Revdma. me tem honrado. É isto devido a circunstâncias de cataclismas
horríficos.
Em primeiro lugar recebi um autógrafo, manuscrito,
ou como melhor nome em direito tenha, do sr. Washington Badaró, que li com alguma
dificuldade, e que tenho na gaveta para restituir ao dono sem lhe faltar uma
vírgula. Estrear assim uma carreira qualquer não é bom. Queime esse romanc e
faça outro. Assim fazia eu.
Pouco tempo depois recebemos de vossas sagradas
mãos um mimo preciosíssimo para meus pequenos filhotes __ três
cromos, mas muito de defeituosos. O cão nunca mais levanta a perdiz, e eu de arma
feita! Oh ! isto é desesperador!... E a Constança [2]
com tanta vontade de comer perdiz! E os dois coelhos, coitadinhos! tão medrosos,
tão descuidosos, sem poder serem comidos nem pelo lobo, nem pelo Horacio! [3]
E eu com tanto desejo de comer lombo de veado! Mas um maldito cão, que lá está
de sentinela nem me deixa encostar a mão no chifre do veado! ... O são as coisas
desse mundo!?! Com o bico n’água e morrendo à sede!
As páginas do álbum que V. Revdma. enviou me
estão guardadas cautelosamente para serem enchidas de um modo digno de nós
ambos.

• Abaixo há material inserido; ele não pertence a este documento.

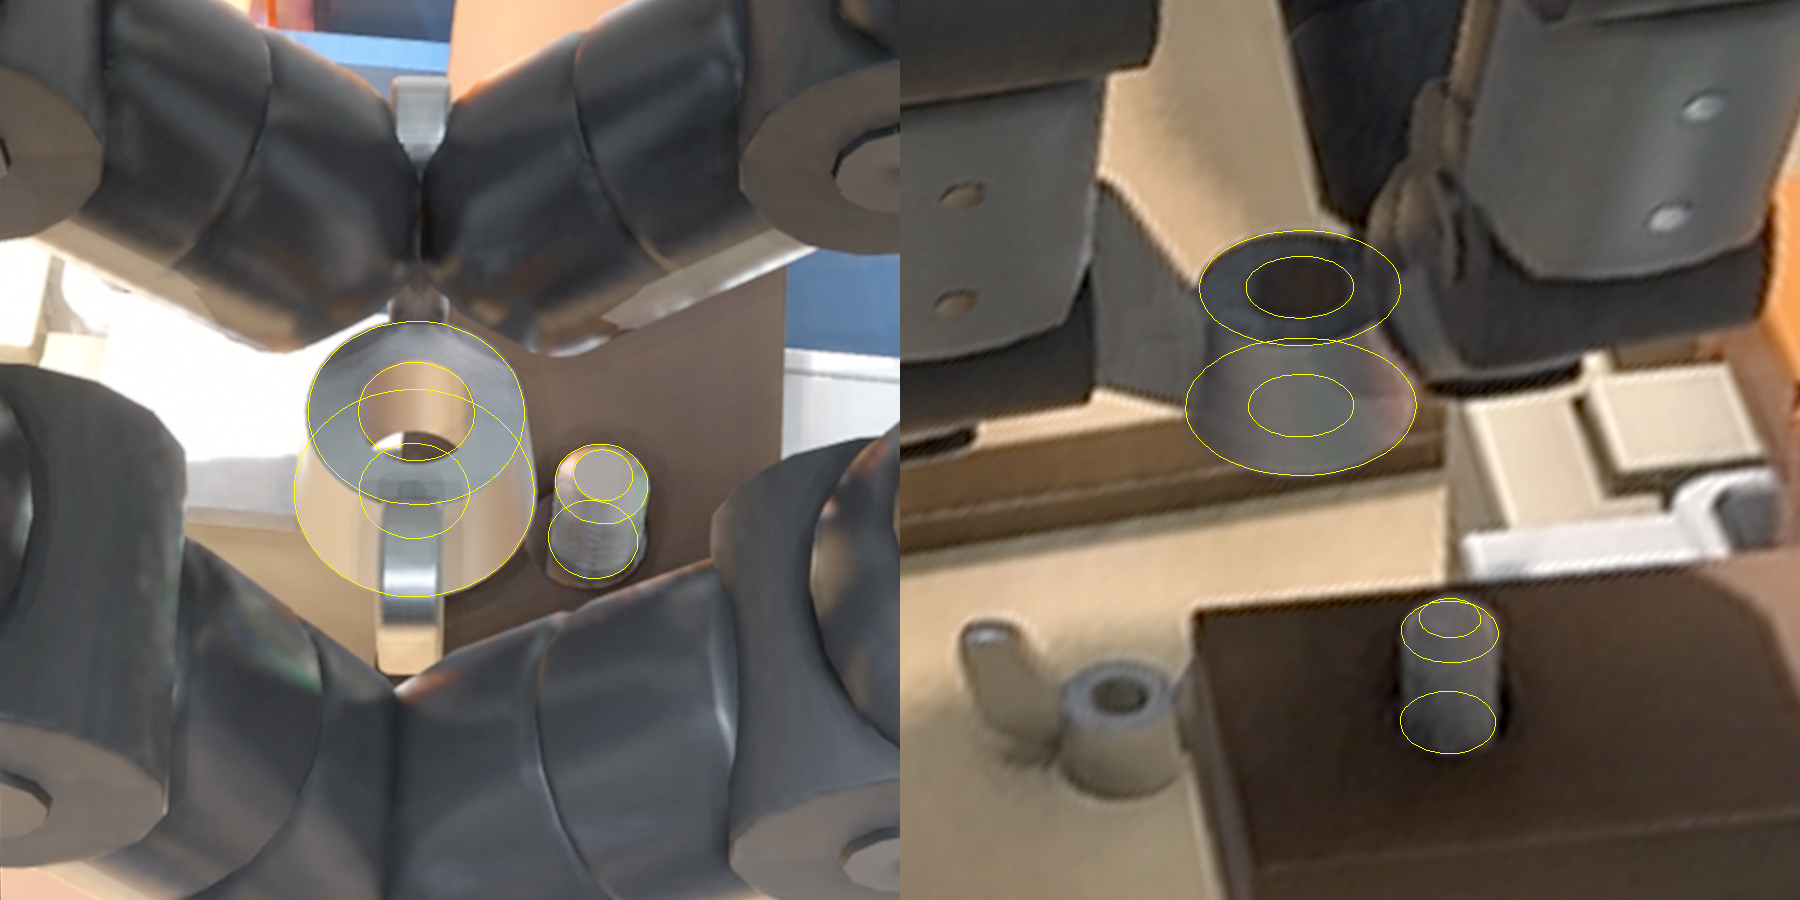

São tantas as incumbências, as encomendas de que me encarregam, meu
confrade, que vejo-me atordoado para acudir a tudo e, por isso, não tenho
remédio senão adiar algumas que não são sangria desatada. Desejava bem que V.
Revdma. aparecesse por cá para conversarmos mais de espaço, mas...
Junta, inclusa e autuada, vai a recomendação que
reclama e dirá V. Revdma. de viva voz ao meu antigo colega, amigo e
co-provinciano F. Aurélio [4], que logo que aparecer a Enjeitada
[5], não me esquecerei de enviar-lhe um exemplar
pois é uma recordação dos velhos tempos da antiga Paulicéia. No mais, meu
Reverendo, envia-lhe um abraço na paz do Senhor.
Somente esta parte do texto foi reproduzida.